Quizá si alguien lo vio al salir, el hecho de tener un puñado de tarta en la mano y la boca llena de migas lo hizo parecer despreocupado.
Fúsculo se acercó, seguido de uno de sus hombres.
—Éste es Paso, Falco. Es probable que no lo conozcas. Hace poco que se unió a nuestro equipo.
Paso me miró con recelo. Era un hombre bajo, con el pelo largo, de los que van bien arreglados, con un cinturón del que se sentía orgulloso y manos pequeñas y gruesas. Tenía un talante tranquilo y no era un recluta novato. Supuse que lo habían trasladado temporalmente de alguna otra cohorte. Tenía un aire competente pero no demasiado altanero. Llevaba un juego de tablillas enceradas y en la oreja derecha un punzón de hueso para tomar notas que se la doblaba hacia delante.

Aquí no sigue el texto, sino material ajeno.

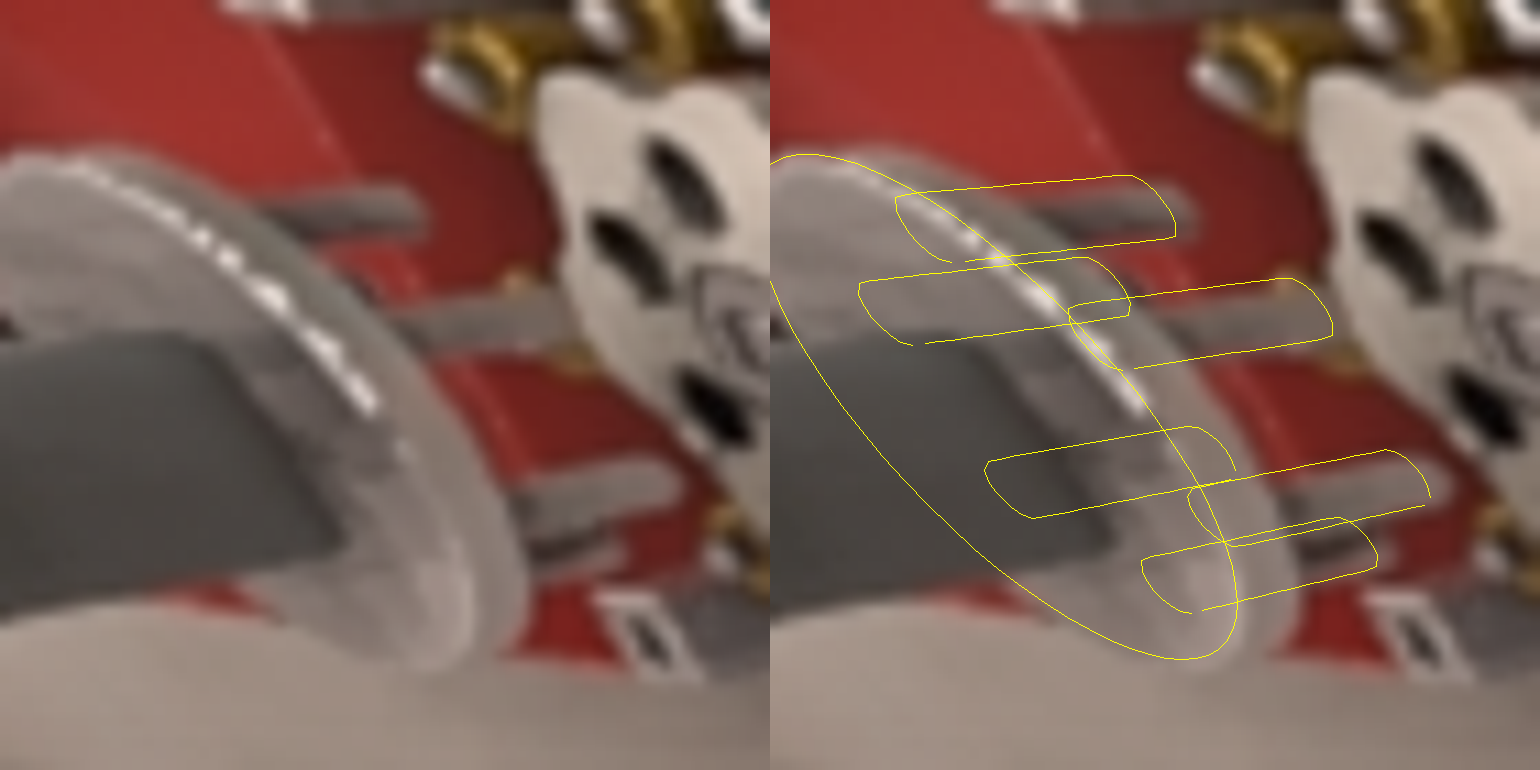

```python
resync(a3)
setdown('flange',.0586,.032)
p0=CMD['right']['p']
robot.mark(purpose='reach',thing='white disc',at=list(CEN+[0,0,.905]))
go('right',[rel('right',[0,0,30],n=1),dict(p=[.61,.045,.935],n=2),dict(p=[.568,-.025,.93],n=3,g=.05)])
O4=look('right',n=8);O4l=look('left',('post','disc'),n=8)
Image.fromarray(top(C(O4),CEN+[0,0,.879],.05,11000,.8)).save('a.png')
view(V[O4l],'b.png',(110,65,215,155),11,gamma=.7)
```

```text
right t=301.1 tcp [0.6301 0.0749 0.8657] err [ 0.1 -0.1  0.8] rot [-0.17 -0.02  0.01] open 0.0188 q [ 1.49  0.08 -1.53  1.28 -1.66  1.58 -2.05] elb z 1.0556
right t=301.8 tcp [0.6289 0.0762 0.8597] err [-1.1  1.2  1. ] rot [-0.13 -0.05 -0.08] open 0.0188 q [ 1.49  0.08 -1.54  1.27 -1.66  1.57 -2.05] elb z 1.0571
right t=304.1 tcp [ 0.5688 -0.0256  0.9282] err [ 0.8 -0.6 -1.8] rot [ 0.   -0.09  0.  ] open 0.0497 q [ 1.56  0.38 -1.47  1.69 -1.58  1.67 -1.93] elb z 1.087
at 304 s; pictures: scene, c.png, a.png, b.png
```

—Didio Falco —me presenté con educación. Yo siempre respetaba a los hombres que Petro reunía a su alrededor. Él tenía buen ojo para la gente y siempre le respondían bien—. Petronio Longo me dijo que viniera para ayudar en calidad de asesor. —Paso no dijo nada todavía y miró de reojo a Fúsculo. Le habían dicho, o había deducido, que yo era un informante; y eso no le gustó—. Sí, da asco —asentí—. A mí tampoco me hace feliz. Tengo cosas mejores que hacer. Pero Petro sabe que soy competente. Deduzco que tu pelotón se está atrancando con la delincuencia veraniega y necesitan encargar a otros el excedente. —Ya estaba bien de justificarme. O eso, o es que mi querido amigo Lucio ya está demasiado ocupado con una nueva amante.
—¿Anda detrás de otra? —Fúsculo se sobresaltó. La vida amorosa de Petro fascinaba a sus hombres.

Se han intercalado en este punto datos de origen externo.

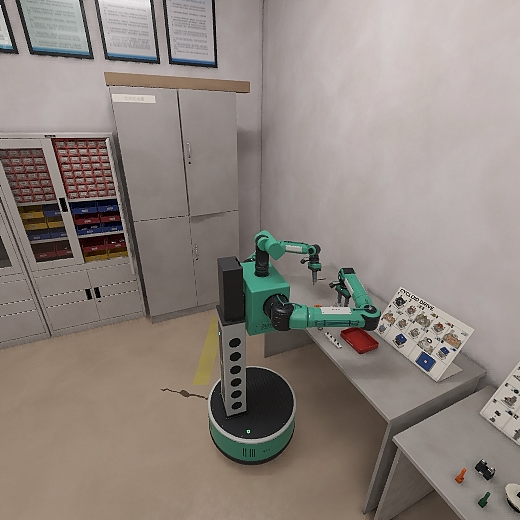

—Son sólo conjeturas. Él no me ha dicho nada. Ya sabéis lo reservado que es. Sólo estaremos seguros cuando el próximo marido ultrajado venga a preguntar si sabemos por qué su tortolita está siempre cansada… Así que, Paso, ¿qué es lo que cuenta aquí el personal?

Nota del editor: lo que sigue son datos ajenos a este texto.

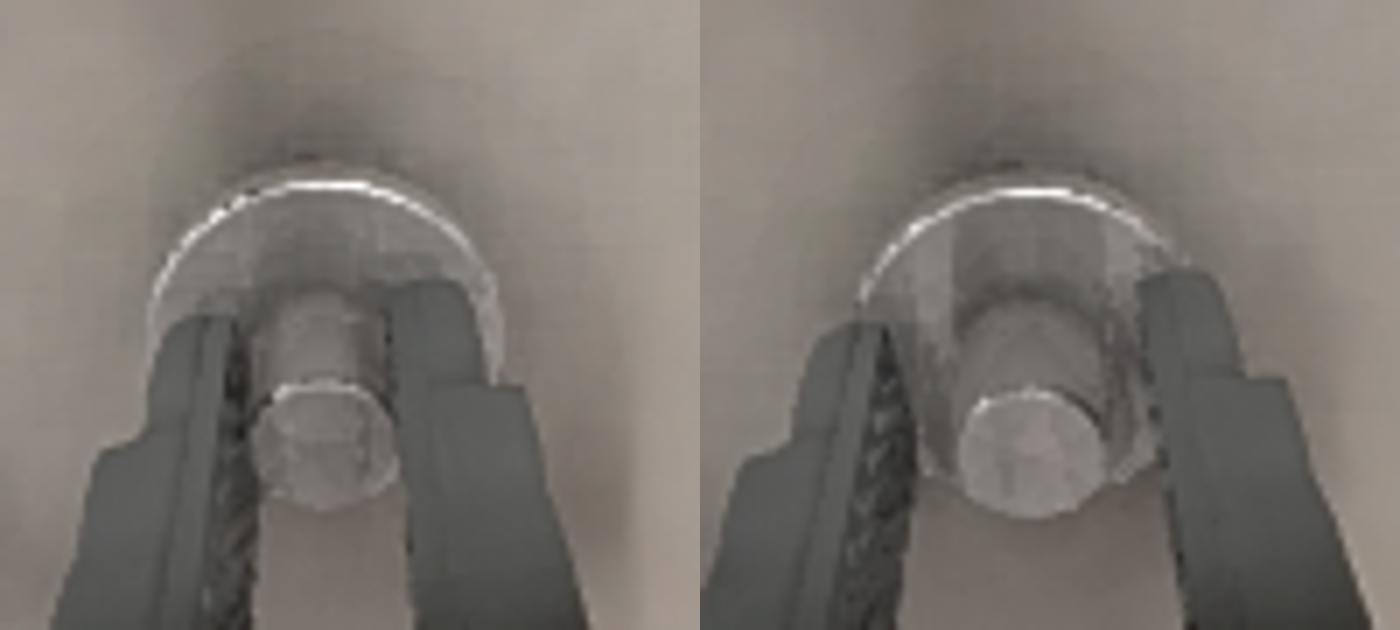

El nuevo oficial de investigación dio su informe con un poco de fría formalidad al principio, para luego calentarse a medida que avanzaba.
—Aurelio Crísipo había estado ocupado en sus asuntos habituales. Por la mañana hubo visitas; apunté los nombres. Pero lo vieron vivo (cuando pidió el almuerzo) después de que la última visita supuestamente se había marchado.